EditServing the Carrots
- Serve them hot. Your carrots will taste better if you eat them as soon as they are done cooking.
- If you are not planning on eating your carrots immediately, try blanching them – just boiling them quickly for two to three minutes – and then quickly cooling them in ice. After you dry them off, you can store them in the freezer in freezer bags. This quick boiling will improve the texture when you thaw them.
- Cut the carrots into smaller pieces. If you have boiled your carrots whole or in large chunks, you might want to chop them, dice them, or julienne them for serving.
- You can cut your carrots baton-style into sticks of any length you want.
- Dice your carrots by cutting your batons into small cubes. Make sure all the pieces are equal sizes.
- To do a julienne cut, take a whole carrot and cut a thin slice off one side to make a flat surface. This will keep the carrot steady. Put the carrot flat-side down and then cut it length-wise into very thin slices, no more than 1/8th of an inch thick. Pile all of your slices on top of each other and slice through them again to create thin pieces roughly the size of matchsticks.

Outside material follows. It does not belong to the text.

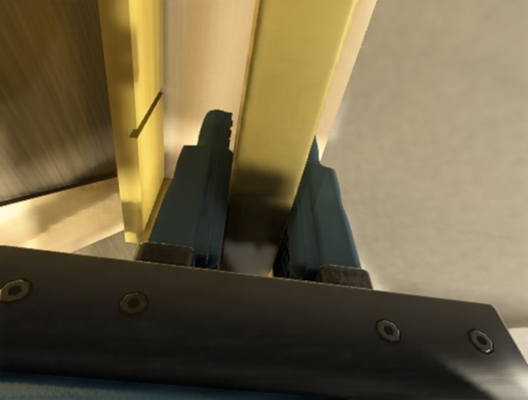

- Season your carrots with herbs or spices. These add extra flavor to your dish. Salt, pepper, and garlic are all reliable seasonings for carrots and good standby options.
- Thyme and parsley both pair very well with carrots.
- Seasoning options are almost endless. Experiment with different flavors, such as tarragon.
- Flavor your carrots with some liquid fats or acids. This gives them another pop of flavor and prevents them from getting too dry. Drizzle the carrots with extra virgin olive oil or melt butter on them after they are cooked.
- Try drizzling your carrots with a bit of balsamic vinegar. The tartness of the vinegar brings out the sweetness of the carrots.
- Add a glaze. This is a flavorful, usually sweet, coating on food. It is a great way to give carrots more flavor, and can tempt even picky eaters into trying your dish.
- For a simple glaze, melt butter in a sauce pan and stir in sugar and a pinch of salt until they have dissolved. Put the cooked carrots into the mixture and cook them in it for about five minutes until they are covered in the glaze.
- Experiment with different ingredients in your glaze. Try replacing sugar with maple syrup, for instance. Add some herbs, ginger, or citrus zest to give the glaze an extra pop of flavor.
- Store your carrots until you are ready to cook them. If you buy your carrots but don’t want to boil them right away, put them in a plastic bag in the refrigerator, since they lose their crisp texture and sweet taste at room temperature.
- Cut the green tops off your carrots when you store them, because the greens draw moisture out of the root and spoil the texture.
- Make sure that the carrots are very soft and cut into very small pieces if you are preparing them for an infant or toddler. Harder carrots and bigger chunks are difficult for small children to chew and present a choking hazard. Pieces should be no bigger than 1/2 an inch in any direction. If you have any doubts, cut them even smaller.